Alex Hynes, Managing Director of Northern at the Northern Trains exhibition stand at Manchester Picadilly.

April 1st saw the launch of two new rail services across Manchester and the North of England, Arriva Rail North Ltd and First TransPennine Express Ltd.

They promise to provide much-needed brand new, state-of-the-art trains – which will cost more than £800m  with the addition of more than 500 new carriages, the removal of the out-dated and unpopular Pacer trains by 2019 and the entire TransPennine fleet brought up to Intercity standards.

 Over the next four years, the franchises will bring more than 140 new trains onto the network, providing space for 40,000 extra passengers at the busiest times of the day as well as adding a much needed increase in service frequency at off-peak times. Facilities at over 400 stations across the North will also be improved.

About Manchester spoke to the chief of Arriva Rail North.

“We have spent the last twelve years with our hands tied behind our backs” says Alex Hynes, the Managing Director of Northern.Alex is running the new operation after three years at the old Northern Franchise, with many of his team also coming from the old franchise, so what will be different?

“The challenge we have is that we have forty four months to transform the quality and capacity of rail services across the North of England” says Alex, ” in four ways, faster trains, more services,more carriages and more seats, the pace and the scale of the transformation is our biggest challenge but it is one that we will rise to”.

Alex is confident, with the great business plan, backed by Arriva and a billion pounds in funding, it all looks good.”The Franchise is finally going to get the shot in the arm and the investment that it needs”.

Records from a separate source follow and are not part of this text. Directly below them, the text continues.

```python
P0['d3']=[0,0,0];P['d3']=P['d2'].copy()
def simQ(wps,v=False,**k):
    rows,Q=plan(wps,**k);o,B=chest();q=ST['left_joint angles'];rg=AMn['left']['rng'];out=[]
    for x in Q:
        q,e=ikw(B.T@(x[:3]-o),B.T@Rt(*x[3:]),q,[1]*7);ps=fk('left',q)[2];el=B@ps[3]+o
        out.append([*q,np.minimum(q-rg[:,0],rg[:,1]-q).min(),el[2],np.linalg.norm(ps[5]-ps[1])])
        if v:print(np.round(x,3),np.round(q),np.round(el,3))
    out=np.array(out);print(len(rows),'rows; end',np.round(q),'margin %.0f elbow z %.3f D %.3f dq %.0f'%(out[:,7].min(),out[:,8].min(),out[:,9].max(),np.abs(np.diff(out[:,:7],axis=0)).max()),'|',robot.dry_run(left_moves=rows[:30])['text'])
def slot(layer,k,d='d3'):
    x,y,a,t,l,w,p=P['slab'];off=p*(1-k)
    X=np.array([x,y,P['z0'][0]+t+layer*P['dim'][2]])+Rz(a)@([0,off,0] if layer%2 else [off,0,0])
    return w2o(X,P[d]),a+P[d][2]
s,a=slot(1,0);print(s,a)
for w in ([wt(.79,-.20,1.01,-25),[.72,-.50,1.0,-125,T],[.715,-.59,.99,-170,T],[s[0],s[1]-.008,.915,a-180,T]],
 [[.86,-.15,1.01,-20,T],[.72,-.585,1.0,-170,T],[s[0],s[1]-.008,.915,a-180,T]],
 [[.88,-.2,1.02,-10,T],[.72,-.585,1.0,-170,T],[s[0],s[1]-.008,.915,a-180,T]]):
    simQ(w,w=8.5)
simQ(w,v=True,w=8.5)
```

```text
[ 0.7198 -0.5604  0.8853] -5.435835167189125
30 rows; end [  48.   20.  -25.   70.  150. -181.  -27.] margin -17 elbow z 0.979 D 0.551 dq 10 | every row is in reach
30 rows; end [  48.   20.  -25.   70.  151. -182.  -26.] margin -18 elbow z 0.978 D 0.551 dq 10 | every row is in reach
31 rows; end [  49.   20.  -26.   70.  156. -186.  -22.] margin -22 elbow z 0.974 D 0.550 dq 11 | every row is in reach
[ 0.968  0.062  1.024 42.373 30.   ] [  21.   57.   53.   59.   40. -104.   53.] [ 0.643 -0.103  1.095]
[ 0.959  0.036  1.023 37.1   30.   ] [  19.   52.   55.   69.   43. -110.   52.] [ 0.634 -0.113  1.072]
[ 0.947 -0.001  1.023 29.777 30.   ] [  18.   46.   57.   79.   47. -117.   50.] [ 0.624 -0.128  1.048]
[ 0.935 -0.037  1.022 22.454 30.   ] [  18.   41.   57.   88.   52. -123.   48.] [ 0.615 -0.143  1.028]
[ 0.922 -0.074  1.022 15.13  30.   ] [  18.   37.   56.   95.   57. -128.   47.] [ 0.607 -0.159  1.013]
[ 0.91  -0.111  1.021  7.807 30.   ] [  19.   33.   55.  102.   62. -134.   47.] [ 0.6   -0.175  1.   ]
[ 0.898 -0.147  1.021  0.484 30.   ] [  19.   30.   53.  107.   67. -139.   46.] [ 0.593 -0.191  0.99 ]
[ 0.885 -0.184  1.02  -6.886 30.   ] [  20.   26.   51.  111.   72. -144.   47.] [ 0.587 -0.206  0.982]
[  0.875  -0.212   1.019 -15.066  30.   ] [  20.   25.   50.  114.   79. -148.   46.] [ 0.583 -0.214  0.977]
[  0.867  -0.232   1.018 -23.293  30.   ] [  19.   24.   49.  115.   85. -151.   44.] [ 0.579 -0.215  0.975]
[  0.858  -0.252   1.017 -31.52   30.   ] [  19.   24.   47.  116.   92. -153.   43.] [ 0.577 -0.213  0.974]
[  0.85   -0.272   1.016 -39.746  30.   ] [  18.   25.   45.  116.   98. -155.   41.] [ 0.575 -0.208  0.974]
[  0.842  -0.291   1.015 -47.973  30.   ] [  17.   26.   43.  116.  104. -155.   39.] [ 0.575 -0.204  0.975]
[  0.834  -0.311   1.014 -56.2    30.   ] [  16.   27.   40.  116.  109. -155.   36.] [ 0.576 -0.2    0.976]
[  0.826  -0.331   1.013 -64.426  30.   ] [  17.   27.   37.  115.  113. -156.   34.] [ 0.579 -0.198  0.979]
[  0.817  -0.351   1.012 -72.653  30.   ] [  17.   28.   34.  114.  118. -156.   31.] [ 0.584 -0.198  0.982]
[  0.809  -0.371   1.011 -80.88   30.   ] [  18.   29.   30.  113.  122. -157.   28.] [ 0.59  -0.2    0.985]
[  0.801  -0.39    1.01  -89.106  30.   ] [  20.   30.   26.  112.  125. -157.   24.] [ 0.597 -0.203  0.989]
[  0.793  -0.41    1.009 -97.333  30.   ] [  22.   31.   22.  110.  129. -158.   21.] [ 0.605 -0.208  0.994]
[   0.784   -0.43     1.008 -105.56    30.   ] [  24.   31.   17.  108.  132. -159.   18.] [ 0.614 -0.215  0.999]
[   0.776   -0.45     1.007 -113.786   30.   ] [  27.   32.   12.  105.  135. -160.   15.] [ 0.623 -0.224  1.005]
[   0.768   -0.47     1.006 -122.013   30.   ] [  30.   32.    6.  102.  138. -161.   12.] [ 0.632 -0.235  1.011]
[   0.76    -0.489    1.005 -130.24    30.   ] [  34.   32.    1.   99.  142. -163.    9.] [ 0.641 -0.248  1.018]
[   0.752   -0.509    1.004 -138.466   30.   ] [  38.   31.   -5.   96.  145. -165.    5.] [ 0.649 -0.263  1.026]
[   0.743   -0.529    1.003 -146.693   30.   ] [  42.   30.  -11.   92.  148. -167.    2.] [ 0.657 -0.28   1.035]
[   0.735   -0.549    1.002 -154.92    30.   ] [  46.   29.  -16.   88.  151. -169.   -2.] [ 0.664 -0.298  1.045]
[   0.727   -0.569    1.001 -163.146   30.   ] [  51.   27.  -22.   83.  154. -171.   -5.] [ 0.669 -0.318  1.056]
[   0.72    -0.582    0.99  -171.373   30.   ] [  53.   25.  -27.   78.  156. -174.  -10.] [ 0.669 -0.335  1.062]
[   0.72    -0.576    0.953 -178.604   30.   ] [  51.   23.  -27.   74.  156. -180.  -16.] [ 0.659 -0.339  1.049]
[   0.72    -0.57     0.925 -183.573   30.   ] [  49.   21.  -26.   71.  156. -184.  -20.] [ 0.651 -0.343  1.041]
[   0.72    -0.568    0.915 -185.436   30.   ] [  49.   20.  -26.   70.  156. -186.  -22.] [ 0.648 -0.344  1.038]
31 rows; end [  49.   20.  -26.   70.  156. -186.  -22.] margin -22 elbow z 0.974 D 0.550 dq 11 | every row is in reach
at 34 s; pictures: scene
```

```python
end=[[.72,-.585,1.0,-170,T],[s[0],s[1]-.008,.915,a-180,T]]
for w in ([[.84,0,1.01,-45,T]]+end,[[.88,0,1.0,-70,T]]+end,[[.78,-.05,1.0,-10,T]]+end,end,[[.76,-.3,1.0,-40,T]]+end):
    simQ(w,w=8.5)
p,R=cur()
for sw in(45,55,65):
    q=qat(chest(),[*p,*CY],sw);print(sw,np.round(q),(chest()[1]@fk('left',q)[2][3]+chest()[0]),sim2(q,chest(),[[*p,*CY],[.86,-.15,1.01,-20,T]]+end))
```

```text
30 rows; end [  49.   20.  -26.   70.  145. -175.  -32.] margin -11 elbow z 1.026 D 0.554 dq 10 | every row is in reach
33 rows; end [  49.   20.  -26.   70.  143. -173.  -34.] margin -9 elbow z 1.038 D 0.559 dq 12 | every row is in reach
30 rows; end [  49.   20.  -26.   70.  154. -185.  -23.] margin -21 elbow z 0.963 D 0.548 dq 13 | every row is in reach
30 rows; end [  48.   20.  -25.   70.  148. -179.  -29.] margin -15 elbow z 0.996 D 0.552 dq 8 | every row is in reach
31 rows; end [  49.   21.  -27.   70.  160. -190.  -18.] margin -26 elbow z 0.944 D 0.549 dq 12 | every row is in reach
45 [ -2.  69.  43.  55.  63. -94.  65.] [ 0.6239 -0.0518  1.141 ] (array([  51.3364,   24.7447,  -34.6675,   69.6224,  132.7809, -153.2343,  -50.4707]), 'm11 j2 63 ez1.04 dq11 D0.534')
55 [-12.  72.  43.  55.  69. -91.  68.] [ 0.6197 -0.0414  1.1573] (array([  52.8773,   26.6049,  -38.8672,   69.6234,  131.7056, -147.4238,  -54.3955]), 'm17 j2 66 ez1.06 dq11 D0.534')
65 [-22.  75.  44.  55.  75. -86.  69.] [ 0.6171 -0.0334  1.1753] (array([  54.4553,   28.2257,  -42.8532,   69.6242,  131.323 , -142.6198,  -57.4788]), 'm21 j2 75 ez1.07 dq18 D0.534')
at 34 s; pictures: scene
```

So what changes will be seeing and how quickly? Immediate changes will see the launch of a new customer experience centre, twenty four hours a day and only closed two days a year, as well as the launch of the delayed compensation scheme which Alex promises will deal with compensation payments better.

Within three months the entire fleet will be cleaned, more ticket gates at stations to crack down on ticketless travel and anti social behavior.

The first refurbished train will arrive this year, the first brand new train in 2018 and the end of the pacer train train in 2019 when, says Alex, the fleet will be entirely refurbished.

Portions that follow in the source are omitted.